El Oscuro Páramo: Teuchitlán: la casa naranja del horror silenciado

En México, hablar de fosas clandestinas es mirar de frente a una herida abierta. Pero si hay un estado que represente el epicentro de ese horror, es Jalisco. No por casualidad, ni por compartir el territorio con uno de los grupos criminales más sanguinarios del país, sino por la acumulación sistemática de impunidad, colusión y negligencia institucional a lo largo de los últimos 40 años.
Según datos de colectivos de búsqueda y organizaciones civiles, Jalisco encabeza la lista nacional con más de mil 400 narcofosas localizadas en la última década. Una cifra que debería estremecer a cualquier autoridad y, sin embargo, ha sido tratada con la frialdad de un archivo muerto.

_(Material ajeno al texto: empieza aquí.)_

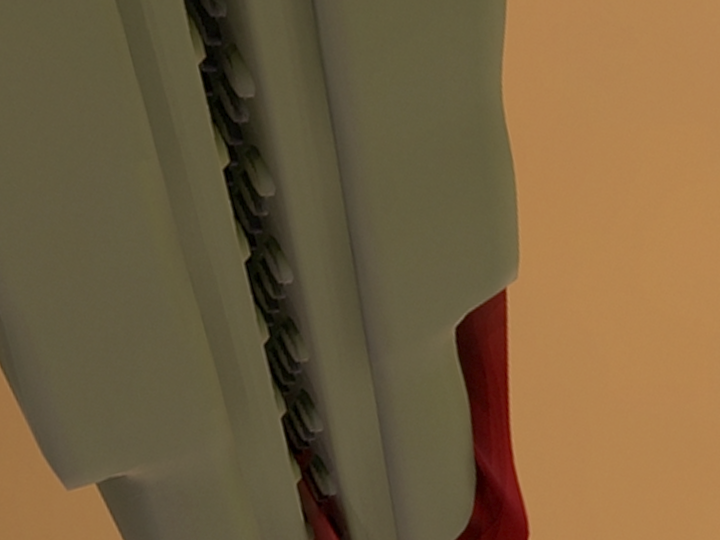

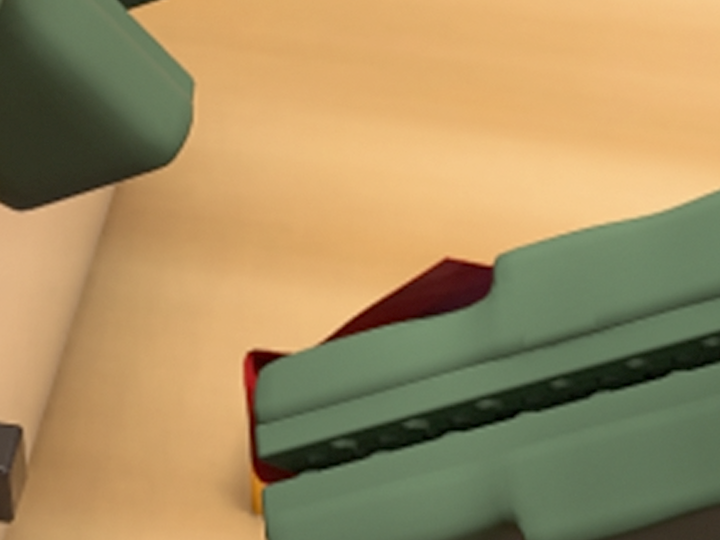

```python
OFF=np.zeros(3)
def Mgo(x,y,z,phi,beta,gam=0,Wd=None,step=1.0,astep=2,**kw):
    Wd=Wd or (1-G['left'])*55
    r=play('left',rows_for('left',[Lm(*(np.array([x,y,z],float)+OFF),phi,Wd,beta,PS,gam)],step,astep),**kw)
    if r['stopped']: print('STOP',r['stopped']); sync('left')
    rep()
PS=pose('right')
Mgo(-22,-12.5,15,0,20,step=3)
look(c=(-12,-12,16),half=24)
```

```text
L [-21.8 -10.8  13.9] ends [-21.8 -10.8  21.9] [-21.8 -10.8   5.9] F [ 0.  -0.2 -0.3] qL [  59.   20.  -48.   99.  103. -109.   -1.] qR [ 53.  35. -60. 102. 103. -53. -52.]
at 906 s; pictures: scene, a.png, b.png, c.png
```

Porque en Jalisco, como en Tamaulipas, Chihuahua, Guanajuato o Coahuila, los muertos no interrumpen la comodidad del poder y menos cuando se trata de proyectos transexenales en los que -a diferencia del neoliberalismo económico- los compromisos se urden con el poder del narco.
El hallazgo del rancho Izaguirre en Teuchitlán —con evidencia del uso del sitio como centro de adiestramiento y exterminio del Cártel Jalisco Nueva Generación— no fue un accidente. Es una revelación tardía de algo que los colectivos locales en Jalisco ya sabían: el Gobierno del Estado ha perdido —o cedido voluntariamente— el control territorial en muchas regiones de la entidad. Que mientras las autoridades “buscan estrategias”, las familias buscan huesos.

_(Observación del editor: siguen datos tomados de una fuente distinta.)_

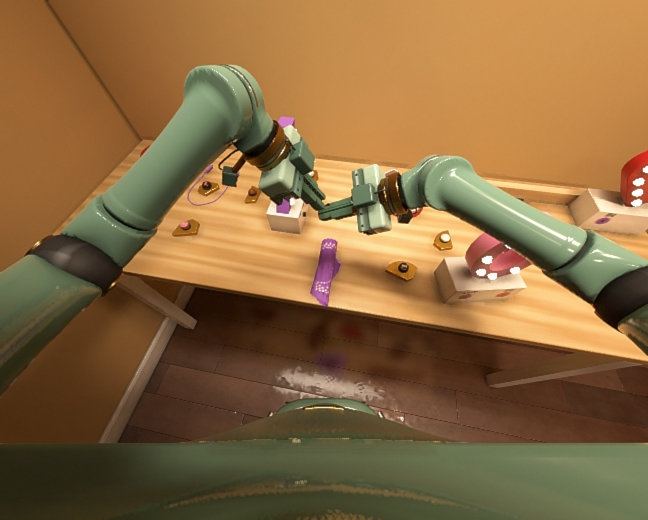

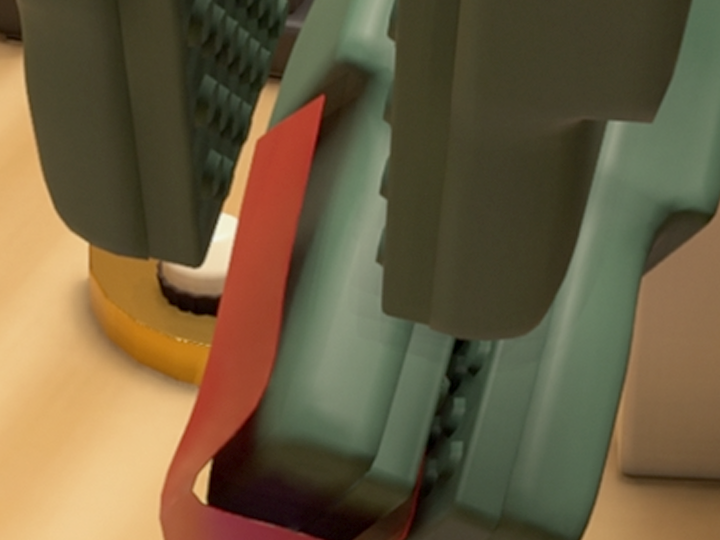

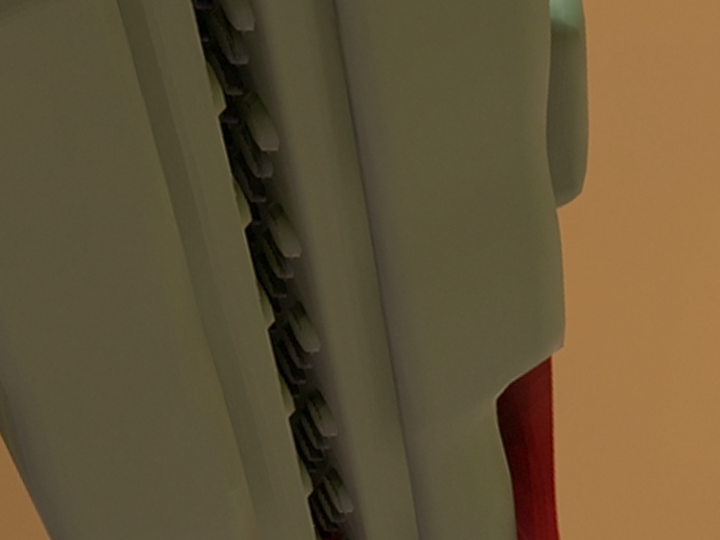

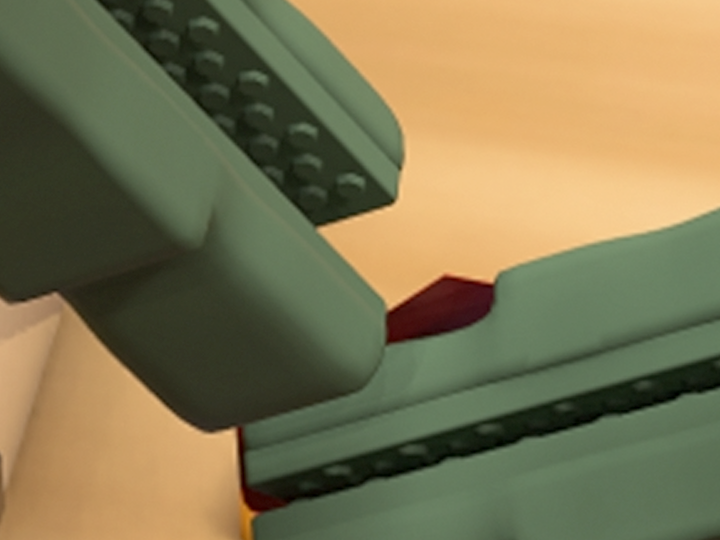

La historia ya es sabida y parece sacada de un manual: el ex gobernador Enrique Alfaro prefirió deslindarse; minimizar; culpar a los gobiernos precedentes, antes que reconocer el hecho de que frente a sus narices había un lugar en el que se deshumanizaba a personas para convertirlas en carne de cañón de una guerra territorial en la que los muertos son cifras y dejaron de ser personas, historias, almas y sueños.

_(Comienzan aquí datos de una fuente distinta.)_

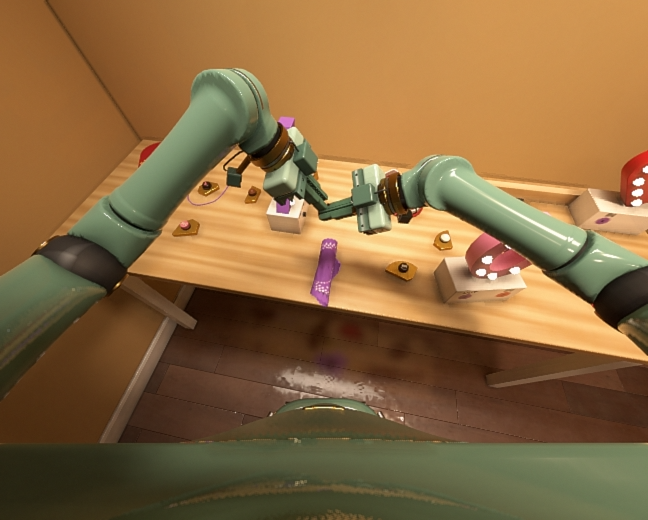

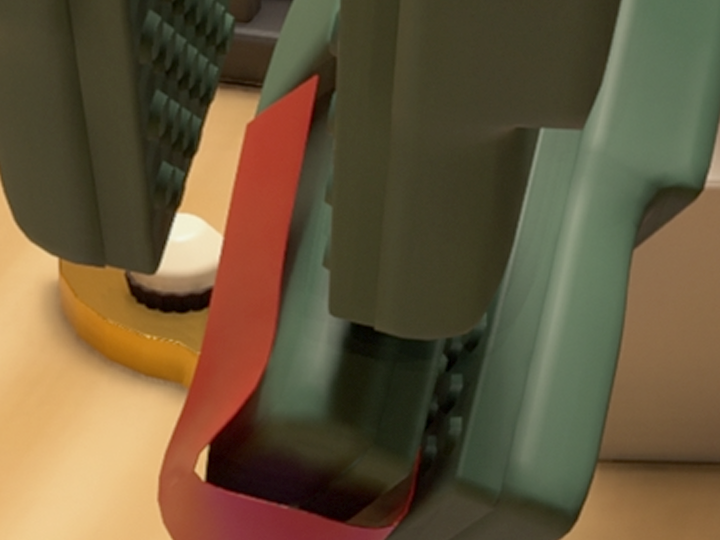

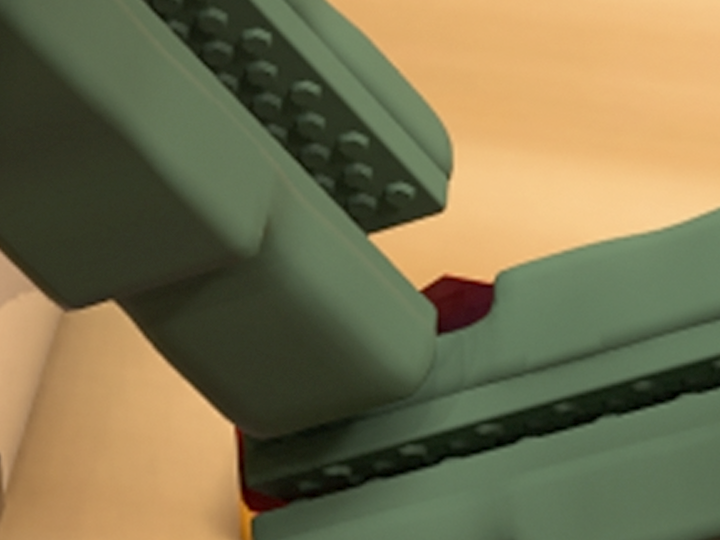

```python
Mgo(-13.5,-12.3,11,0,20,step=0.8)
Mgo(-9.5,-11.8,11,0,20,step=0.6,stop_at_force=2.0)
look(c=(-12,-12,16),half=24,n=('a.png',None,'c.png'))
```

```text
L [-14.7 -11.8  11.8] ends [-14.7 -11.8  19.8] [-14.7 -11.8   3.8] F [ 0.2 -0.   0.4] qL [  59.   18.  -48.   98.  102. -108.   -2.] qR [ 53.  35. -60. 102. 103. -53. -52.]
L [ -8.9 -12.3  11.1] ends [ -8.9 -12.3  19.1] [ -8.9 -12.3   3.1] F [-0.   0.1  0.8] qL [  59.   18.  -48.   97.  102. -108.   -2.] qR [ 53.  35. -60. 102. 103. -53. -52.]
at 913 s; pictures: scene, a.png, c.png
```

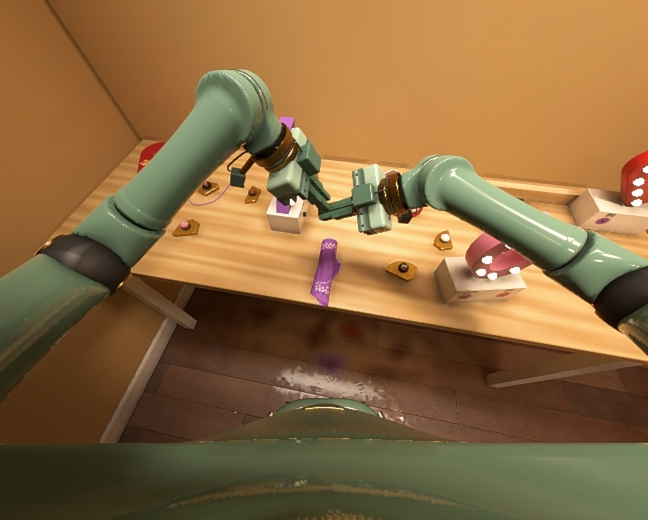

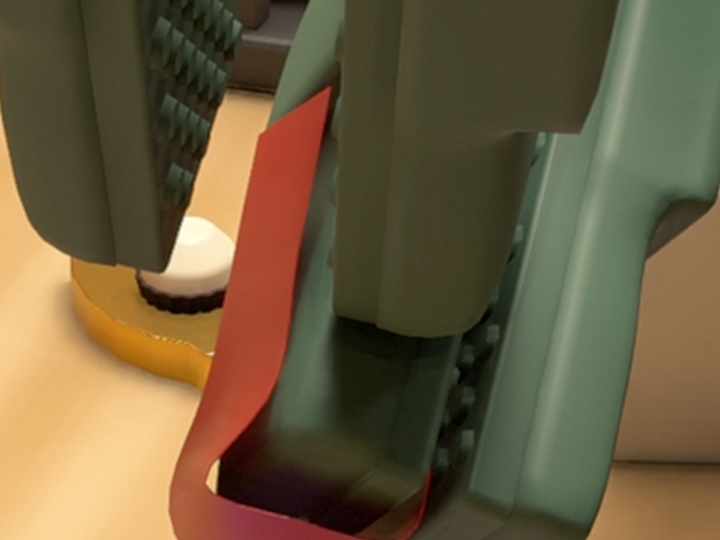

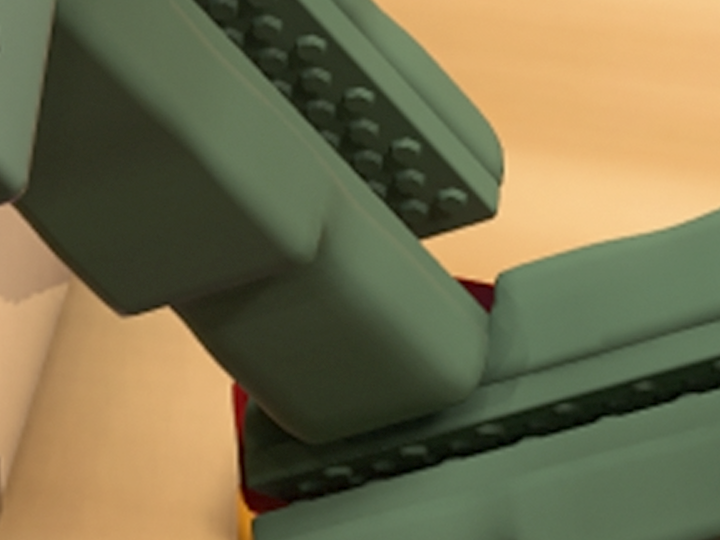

Pero la verdad es más cruda: su gobierno, como otros antes, fue incapaz de articular una política real de búsqueda, identificación y justicia. Herencia que ha dejado a su sucesor, el Gobernador Pablo Lemus, que ha tenido que cargar con el saldo, los compromisos y hasta la agenda negra del PRI Naranja de Jalisco.
Y eso no es todo, las revelaciones más recientes ubican al alcalde por Movimiento Ciudadano de Teuchitlán, José Ascensión García, como un operador del CJNG en ese municipio: era parte de su nómina, disponía de policías para operar a favor de ese grupo criminal, se reunía con los cabecillas y, según testimonios de periodistas, en la audiencia en su contra se reveló información de testigos que señalan haberle visto arrojar restos humanos a una zanja en el Rancho Izaguirre.
Como en muchas otras regiones del país, la Fiscalía de Jalisco ha sido superada, no sólo en capacidades forenses, sino también en voluntad política. ¿Cuántos Ranchos Izaguirre deben suceder para que entiendan que estamos frente a un verdadero problema? Sacar los temas de la agenda pública no implica que desaparezcan.
Nuestro estado vecino no sólo lidera en fosas clandestinas. También en número de personas desaparecidas: más de 15 mil casos oficialmente registrados. Es decir, que hay más personas desaparecidas en Jalisco que en varias guerras civiles del mundo contemporáneo. ¿Y cuál ha sido la respuesta? Negación, simulación, silencio.
La maquinaria de la muerte no se montó de la noche a la mañana y es claro que no sobreviviría sin una red de complicidades —civiles, políticas, judiciales y mediáticas— que han permitido que el crimen organizado opere como un Gobierno paralelo en Jalisco.
Mientras tanto, madres y padres buscan en las brechas, con palas, sombreros y varillas, lo que el gobierno local se niega a reconocer: que las y los jaliscienses viven sobre tierra profanada. El retrato de un gobierno con la moral colapsada.
Las narcofosas no deberían ser parte del paisaje donde antes verdeaba el agave.